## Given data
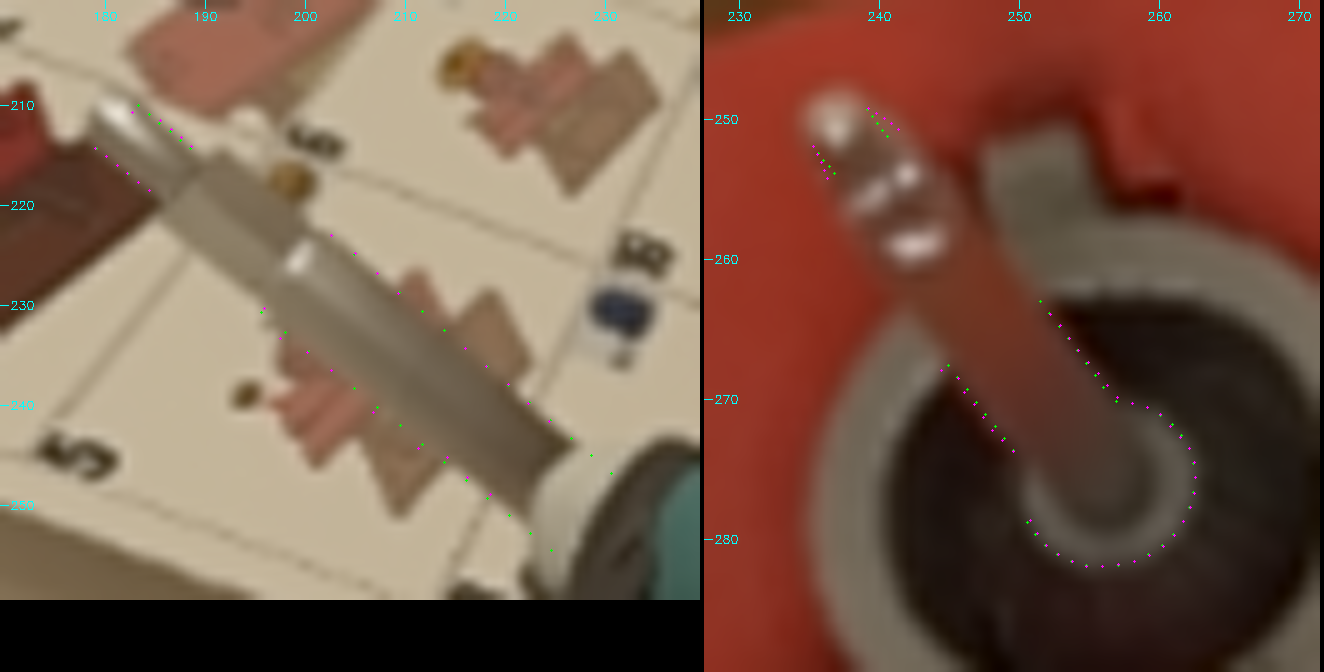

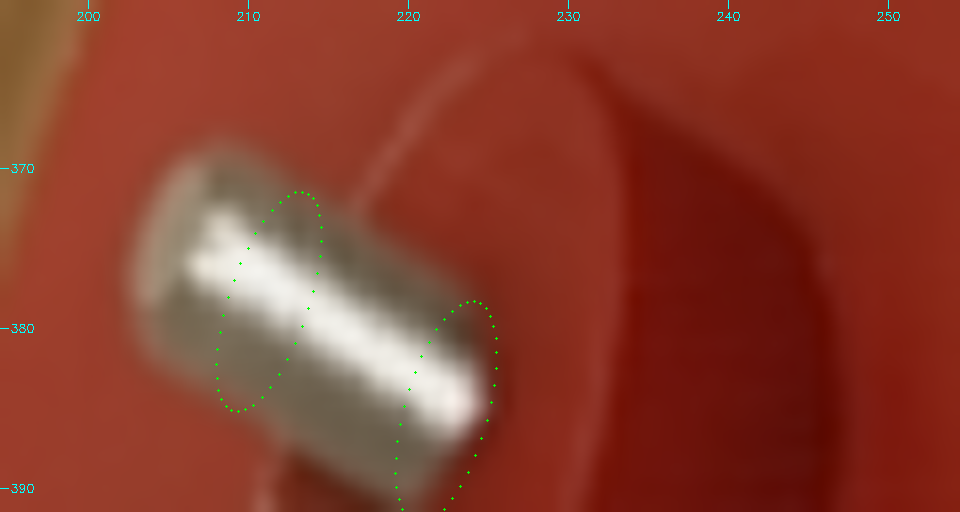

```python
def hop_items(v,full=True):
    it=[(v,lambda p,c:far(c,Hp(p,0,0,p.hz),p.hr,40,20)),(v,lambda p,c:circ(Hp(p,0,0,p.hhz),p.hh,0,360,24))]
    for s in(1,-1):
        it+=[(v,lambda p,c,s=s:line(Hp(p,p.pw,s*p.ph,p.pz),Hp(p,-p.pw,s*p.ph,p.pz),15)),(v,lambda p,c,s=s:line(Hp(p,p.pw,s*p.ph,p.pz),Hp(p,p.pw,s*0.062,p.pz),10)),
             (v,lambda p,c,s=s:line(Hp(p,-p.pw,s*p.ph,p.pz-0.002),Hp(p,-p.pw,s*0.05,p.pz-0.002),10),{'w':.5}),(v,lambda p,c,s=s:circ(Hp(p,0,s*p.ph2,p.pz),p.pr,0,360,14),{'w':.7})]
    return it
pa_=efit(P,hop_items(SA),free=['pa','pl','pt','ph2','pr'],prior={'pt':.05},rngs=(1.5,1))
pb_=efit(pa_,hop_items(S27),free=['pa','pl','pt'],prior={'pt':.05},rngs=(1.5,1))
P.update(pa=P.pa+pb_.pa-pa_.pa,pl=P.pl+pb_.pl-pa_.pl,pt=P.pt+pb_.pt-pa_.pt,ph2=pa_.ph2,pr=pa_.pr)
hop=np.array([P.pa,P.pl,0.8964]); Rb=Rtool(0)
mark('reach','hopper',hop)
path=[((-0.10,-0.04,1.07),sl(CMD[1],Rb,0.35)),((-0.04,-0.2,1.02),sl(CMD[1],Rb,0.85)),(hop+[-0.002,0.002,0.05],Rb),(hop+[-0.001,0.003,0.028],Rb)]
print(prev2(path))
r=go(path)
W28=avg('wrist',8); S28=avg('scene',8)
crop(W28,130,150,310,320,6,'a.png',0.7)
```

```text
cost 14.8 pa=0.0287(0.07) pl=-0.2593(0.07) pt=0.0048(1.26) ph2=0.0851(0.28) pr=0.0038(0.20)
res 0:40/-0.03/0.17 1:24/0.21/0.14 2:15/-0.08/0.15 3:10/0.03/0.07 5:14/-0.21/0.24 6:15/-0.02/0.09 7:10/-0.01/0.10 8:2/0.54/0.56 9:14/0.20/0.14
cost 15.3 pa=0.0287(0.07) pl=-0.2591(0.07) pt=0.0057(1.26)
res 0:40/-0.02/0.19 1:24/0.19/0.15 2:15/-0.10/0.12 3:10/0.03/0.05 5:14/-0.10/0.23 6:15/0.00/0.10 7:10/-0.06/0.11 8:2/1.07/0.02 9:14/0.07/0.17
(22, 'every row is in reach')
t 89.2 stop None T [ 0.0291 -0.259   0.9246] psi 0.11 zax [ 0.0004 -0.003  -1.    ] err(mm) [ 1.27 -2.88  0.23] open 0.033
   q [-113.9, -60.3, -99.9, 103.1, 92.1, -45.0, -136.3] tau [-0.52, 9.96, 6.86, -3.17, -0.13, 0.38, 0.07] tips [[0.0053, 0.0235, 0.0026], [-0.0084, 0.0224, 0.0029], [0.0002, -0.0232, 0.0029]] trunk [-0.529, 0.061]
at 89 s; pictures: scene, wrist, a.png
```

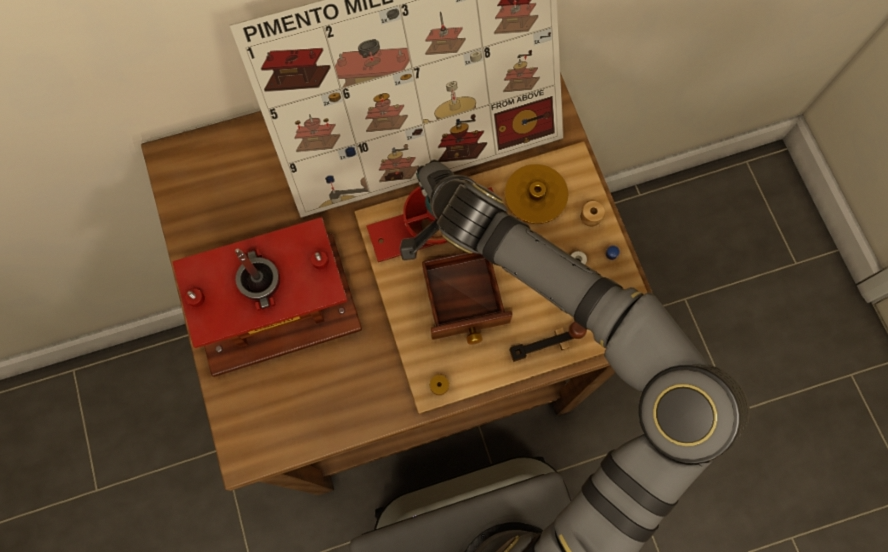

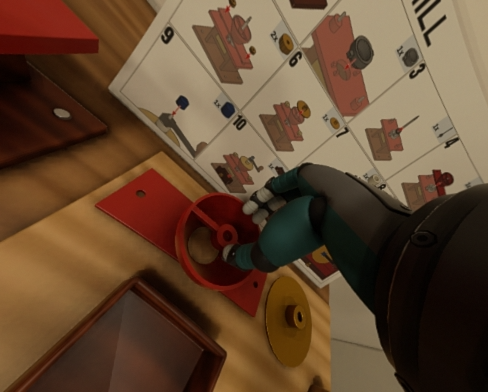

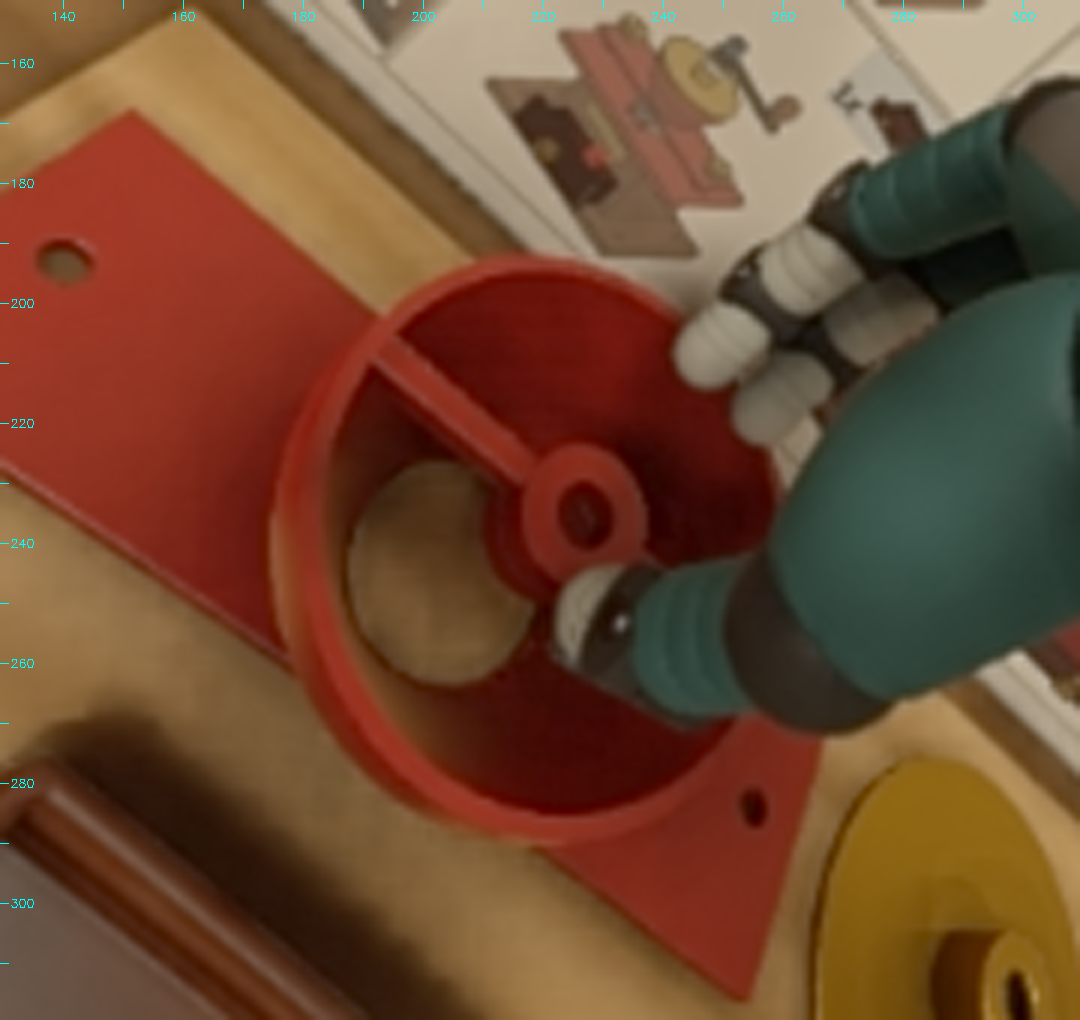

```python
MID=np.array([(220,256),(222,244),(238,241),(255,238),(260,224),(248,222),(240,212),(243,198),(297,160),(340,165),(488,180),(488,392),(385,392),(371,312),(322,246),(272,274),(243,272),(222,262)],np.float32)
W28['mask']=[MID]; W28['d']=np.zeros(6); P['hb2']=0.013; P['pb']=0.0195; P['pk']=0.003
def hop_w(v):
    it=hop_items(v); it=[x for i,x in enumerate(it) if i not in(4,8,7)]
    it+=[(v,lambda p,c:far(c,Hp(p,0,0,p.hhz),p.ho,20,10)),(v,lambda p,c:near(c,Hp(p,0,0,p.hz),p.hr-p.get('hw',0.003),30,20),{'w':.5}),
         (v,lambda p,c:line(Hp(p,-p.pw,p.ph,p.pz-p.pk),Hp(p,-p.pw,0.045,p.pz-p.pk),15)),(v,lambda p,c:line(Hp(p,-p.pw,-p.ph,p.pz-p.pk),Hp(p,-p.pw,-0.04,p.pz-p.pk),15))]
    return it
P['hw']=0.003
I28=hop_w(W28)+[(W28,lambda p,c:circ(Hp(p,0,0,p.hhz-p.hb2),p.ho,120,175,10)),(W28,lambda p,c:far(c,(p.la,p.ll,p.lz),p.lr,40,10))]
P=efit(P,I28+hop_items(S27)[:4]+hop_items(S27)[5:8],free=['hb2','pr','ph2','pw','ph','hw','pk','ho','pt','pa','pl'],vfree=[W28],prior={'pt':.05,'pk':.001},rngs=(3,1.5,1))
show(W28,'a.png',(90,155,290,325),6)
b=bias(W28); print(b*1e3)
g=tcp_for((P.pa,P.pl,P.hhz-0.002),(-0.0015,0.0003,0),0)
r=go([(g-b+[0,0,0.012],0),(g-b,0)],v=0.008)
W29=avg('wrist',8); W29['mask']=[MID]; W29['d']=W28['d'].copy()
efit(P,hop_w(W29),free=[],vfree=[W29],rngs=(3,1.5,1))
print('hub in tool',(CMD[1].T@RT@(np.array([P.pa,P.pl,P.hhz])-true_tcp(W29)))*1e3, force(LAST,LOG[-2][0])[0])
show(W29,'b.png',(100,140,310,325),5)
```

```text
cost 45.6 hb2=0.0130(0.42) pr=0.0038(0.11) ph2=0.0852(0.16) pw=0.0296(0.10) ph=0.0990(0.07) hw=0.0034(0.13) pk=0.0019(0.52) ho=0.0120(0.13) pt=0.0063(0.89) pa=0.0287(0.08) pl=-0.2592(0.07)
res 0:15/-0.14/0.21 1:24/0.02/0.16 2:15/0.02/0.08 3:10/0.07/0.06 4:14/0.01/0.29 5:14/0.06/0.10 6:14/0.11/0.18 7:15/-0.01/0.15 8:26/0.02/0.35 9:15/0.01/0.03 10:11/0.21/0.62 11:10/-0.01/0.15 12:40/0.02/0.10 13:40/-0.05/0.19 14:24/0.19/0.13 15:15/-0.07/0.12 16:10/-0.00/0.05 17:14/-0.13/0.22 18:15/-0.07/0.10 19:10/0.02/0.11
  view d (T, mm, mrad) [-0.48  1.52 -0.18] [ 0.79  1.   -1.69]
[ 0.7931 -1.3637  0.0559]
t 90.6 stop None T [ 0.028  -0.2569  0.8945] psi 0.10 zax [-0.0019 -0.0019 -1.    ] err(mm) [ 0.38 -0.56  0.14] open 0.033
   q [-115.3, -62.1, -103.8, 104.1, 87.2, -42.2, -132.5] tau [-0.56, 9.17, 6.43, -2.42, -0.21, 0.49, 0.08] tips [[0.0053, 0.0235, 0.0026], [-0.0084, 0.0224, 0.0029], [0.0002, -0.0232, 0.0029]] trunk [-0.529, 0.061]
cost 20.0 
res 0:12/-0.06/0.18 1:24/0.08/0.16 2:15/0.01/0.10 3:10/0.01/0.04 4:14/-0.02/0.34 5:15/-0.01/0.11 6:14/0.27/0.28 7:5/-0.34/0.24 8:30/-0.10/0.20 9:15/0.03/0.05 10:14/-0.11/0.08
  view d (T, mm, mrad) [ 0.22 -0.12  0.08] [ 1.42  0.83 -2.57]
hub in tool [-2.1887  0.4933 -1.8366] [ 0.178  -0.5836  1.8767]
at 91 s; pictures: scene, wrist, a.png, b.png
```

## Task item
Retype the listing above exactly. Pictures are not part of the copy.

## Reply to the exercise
```python
def hop_items(v,full=True):
    it=[(v,lambda p,c:far(c,Hp(p,0,0,p.hz),p.hr,40,20)),(v,lambda p,c:circ(Hp(p,0,0,p.hhz),p.hh,0,360,24))]
    for s in(1,-1):
        it+=[(v,lambda p,c,s=s:line(Hp(p,p.pw,s*p.ph,p.pz),Hp(p,-p.pw,s*p.ph,p.pz),15)),(v,lambda p,c,s=s:line(Hp(p,p.pw,s*p.ph,p.pz),Hp(p,p.pw,s*0.062,p.pz),10)),
             (v,lambda p,c,s=s:line(Hp(p,-p.pw,s*p.ph,p.pz-0.002),Hp(p,-p.pw,s*0.05,p.pz-0.002),10),{'w':.5}),(v,lambda p,c,s=s:circ(Hp(p,0,s*p.ph2,p.pz),p.pr,0,360,14),{'w':.7})]
    return it
pa_=efit(P,hop_items(SA),free=['pa','pl','pt','ph2','pr'],prior={'pt':.05},rngs=(1.5,1))
pb_=efit(pa_,hop_items(S27),free=['pa','pl','pt'],prior={'pt':.05},rngs=(1.5,1))
P.update(pa=P.pa+pb_.pa-pa_.pa,pl=P.pl+pb_.pl-pa_.pl,pt=P.pt+pb_.pt-pa_.pt,ph2=pa_.ph2,pr=pa_.pr)
hop=np.array([P.pa,P.pl,0.8964]); Rb=Rtool(0)
mark('reach','hopper',hop)
path=[((-0.10,-0.04,1.07),sl(CMD[1],Rb,0.35)),((-0.04,-0.2,1.02),sl(CMD[1],Rb,0.85)),(hop+[-0.002,0.002,0.05],Rb),(hop+[-0.001,0.003,0.028],Rb)]
print(prev2(path))
r=go(path)
W28=avg('wrist',8); S28=avg('scene',8)
crop(W28,130,150,310,320,6,'a.png',0.7)
```

```text
cost 14.8 pa=0.0287(0.07) pl=-0.2593(0.07) pt=0.0048(1.26) ph2=0.0851(0.28) pr=0.0038(0.20)
res 0:40/-0.03/0.17 1:24/0.21/0.14 2:15/-0.08/0.15 3:10/0.03/0.07 5:14/-0.21/0.24 6:15/-0.02/0.09 7:10/-0.01/0.10 8:2/0.54/0.56 9:14/0.20/0.14
cost 15.3 pa=0.0287(0.07) pl=-0.2591(0.07) pt=0.0057(1.26)
res 0:40/-0.02/0.19 1:24/0.19/0.15 2:15/-0.10/0.12 3:10/0.03/0.05 5:14/-0.10/0.23 6:15/0.00/0.10 7:10/-0.06/0.11 8:2/1.07/0.02 9:14/0.07/0.17
(22, 'every row is in reach')
t 89.2 stop None T [ 0.0291 -0.259   0.9246] psi 0.11 zax [ 0.0004 -0.003  -1.    ] err(mm) [ 1.27 -2.88  0.23] open 0.033
   q [-113.9, -60.3, -99.9, 103.1, 92.1, -45.0, -136.3] tau [-0.52, 9.96, 6.86, -3.17, -0.13, 0.38, 0.07] tips [[0.0053, 0.0235, 0.0026], [-0.0084, 0.0224, 0.0029], [0.0002, -0.0232, 0.0029]] trunk [-0.529, 0.061]
at 89 s; pictures: scene, wrist, a.png
```




```python
MID=np.array([(220,256),(222,244),(238,241),(255,238),(260,224),(248,222),(240,212),(243,198),(297,160),(340,165),(488,180),(488,392),(385,392),(371,312),(322,246),(272,274),(243,272),(222,262)],np.float32)
W28['mask']=[MID]; W28['d']=np.zeros(6); P['hb2']=0.013; P['pb']=0.0195; P['pk']=0.003
def hop_w(v):
    it=hop_items(v); it=[x for i,x in enumerate(it) if i not in(4,8,7)]
    it+=[(v,lambda p,c:far(c,Hp(p,0,0,p.hhz),p.ho,20,10)),(v,lambda p,c:near(c,Hp(p,0,0,p.hz),p.hr-p.get('hw',0.003),30,20),{'w':.5}),
         (v,lambda p,c:line(Hp(p,-p.pw,p.ph,p.pz-p.pk),Hp(p,-p.pw,0.045,p.pz-p.pk),15)),(v,lambda p,c:line(Hp(p,-p.pw,-p.ph,p.pz-p.pk),Hp(p,-p.pw,-0.04,p.pz-p.pk),15))]
    return it
P['hw']=0.003
I28=hop_w(W28)+[(W28,lambda p,c:circ(Hp(p,0,0,p.hhz-p.hb2),p.ho,120,175,10)),(W28,lambda p,c:far(c,(p.la,p.ll,p.lz),p.lr,40,10))]
P=efit(P,I28+hop_items(S27)[:4]+hop_items(S27)[5:8],free=['hb2','pr','ph2','pw','ph','hw','pk','ho','pt','pa','pl'],vfree=[W28],prior={'pt':.05,'pk':.001},rngs=(3,1.5,1))
show(W28,'a.png',(90,155,290,325),6)
b=bias(W28); print(b*1e3)
g=tcp_for((P.pa,P.pl,P.hhz-0.002),(-0.0015,0.0003,0),0)
r=go([(g-b+[0,0,0.012],0),(g-b,0)],v=0.008)
W29=avg('wrist',8); W29['mask']=[MID]; W29['d']=W28['d'].copy()
efit(P,hop_w(W29),free=[],vfree=[W29],rngs=(3,1.5,1))
print('hub in tool',(CMD[1].T@RT@(np.array([P.pa,P.pl,P.hhz])-true_tcp(W29)))*1e3, force(LAST,LOG[-2][0])[0])
show(W29,'b.png',(100,140,310,325),5)
```

```text
cost 45.6 hb2=0.0130(0.42) pr=0.0038(0.11) ph2=0.0852(0.16) pw=0.0296(0.10) ph=0.0990(0.07) hw=0.0034(0.13) pk=0.0019(0.52) ho=0.0120(0.13) pt=0.0063(0.89) pa=0.0287(0.08) pl=-0.2592(0.07)
res 0:15/-0.14/0.21 1:24/0.02/0.16 2:15/0.02/0.08 3:10/0.07/0.06 4:14/0.01/0.29 5:14/0.06/0.10 6:14/0.11/0.18 7:15/-0.01/0.15 8:26/0.02/0.35 9:15/0.01/0.03 10:11/0.21/0.62 11:10/-0.01/0.15 12:40/0.02/0.10 13:40/-0.05/0.19 14:24/0.19/0.13 15:15/-0.07/0.12 16:10/-0.00/0.05 17:14/-0.13/0.22 18:15/-0.07/0.10 19:10/0.02/0.11
  view d (T, mm, mrad) [-0.48  1.52 -0.18] [ 0.79  1.   -1.69]
[ 0.7931 -1.3637  0.0559]
t 90.6 stop None T [ 0.028  -0.2569  0.8945] psi 0.10 zax [-0.0019 -0.0019 -1.    ] err(mm) [ 0.38 -0.56  0.14] open 0.033
   q [-115.3, -62.1, -103.8, 104.1, 87.2, -42.2, -132.5] tau [-0.56, 9.17, 6.43, -2.42, -0.21, 0.49, 0.08] tips [[0.0053, 0.0235, 0.0026], [-0.0084, 0.0224, 0.0029], [0.0002, -0.0232, 0.0029]] trunk [-0.529, 0.061]
cost 20.0 
res 0:12/-0.06/0.18 1:24/0.08/0.16 2:15/0.01/0.10 3:10/0.01/0.04 4:14/-0.02/0.34 5:15/-0.01/0.11 6:14/0.27/0.28 7:5/-0.34/0.24 8:30/-0.10/0.20 9:15/0.03/0.05 10:14/-0.11/0.08
  view d (T, mm, mrad) [ 0.22 -0.12  0.08] [ 1.42  0.83 -2.57]
hub in tool [-2.1887  0.4933 -1.8366] [ 0.178  -0.5836  1.8767]
at 91 s; pictures: scene, wrist, a.png, b.png
```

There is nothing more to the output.